The Artist Whose Oct. 7 Series ‘Attracts Fire’
It was just 10 days after the Oct. 7 attack in Israel when the artist Zoya Cherkassky posted a drawing on her Instagram account. The drawing, “7 Oct. 2023,” depicts three generations of a family seemingly in hiding, the mother covering her baby’s mouth to keep it quiet; all stare desperately at the viewer, their horror unmasked. Above them a solitary lightbulb emits jagged illumination — a direct quotation from Picasso’s “Guernica,” the totemic Modernist depiction of war’s horrors.

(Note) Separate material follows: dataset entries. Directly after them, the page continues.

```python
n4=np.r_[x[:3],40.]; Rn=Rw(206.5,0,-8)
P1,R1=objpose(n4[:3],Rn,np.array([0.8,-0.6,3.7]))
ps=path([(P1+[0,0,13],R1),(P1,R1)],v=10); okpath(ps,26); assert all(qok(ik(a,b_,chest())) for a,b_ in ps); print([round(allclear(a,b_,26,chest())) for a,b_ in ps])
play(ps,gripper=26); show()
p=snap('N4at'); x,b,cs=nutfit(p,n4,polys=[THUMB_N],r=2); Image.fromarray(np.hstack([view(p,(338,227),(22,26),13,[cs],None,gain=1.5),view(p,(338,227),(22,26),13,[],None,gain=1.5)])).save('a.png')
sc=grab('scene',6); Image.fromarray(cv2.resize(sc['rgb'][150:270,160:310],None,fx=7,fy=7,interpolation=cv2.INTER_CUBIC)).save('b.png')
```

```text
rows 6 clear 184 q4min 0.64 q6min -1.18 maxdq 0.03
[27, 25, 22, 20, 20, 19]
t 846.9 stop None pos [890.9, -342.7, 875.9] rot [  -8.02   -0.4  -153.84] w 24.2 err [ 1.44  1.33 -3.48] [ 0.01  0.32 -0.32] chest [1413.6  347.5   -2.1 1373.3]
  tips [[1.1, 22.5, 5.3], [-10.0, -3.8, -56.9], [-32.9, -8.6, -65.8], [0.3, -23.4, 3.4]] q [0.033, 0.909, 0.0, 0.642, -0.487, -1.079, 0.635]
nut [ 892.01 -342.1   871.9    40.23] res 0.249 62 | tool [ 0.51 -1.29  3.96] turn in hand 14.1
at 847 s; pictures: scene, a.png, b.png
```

Shocked and terrified, like other Israelis, by Hamas’s early-morning attack, in which Israeli officials say militants killed around 1,200 people and kidnapped approximately 240, Cherkassky left Israel and flew to Munich with her daughter, Vera, 8, the next day. (Cherkassky’s husband stayed behind.) From Munich they traveled to Berlin, where she once lived and has family.
Then Cherkassky, who tends not to leave her home near Tel Aviv without colored pencils, began to draw.
“The same thing happened when the war in Ukraine started,” the Kyiv-born Jewish artist, 47, said in a recent interview. “When everything has changed and you don’t understand what’s going on, being able to draw — it’s something that gives me a feeling that I’m still who I used to be.”
After that first drawing, 11 more quickly followed before she returned to Israel. By Dec. 15 — in art-museum terms, the life span of a fly — an installation of her series, “7 October 2023,” debuted in a small gallery at the Jewish Museum in Manhattan, where it is on view through March 18.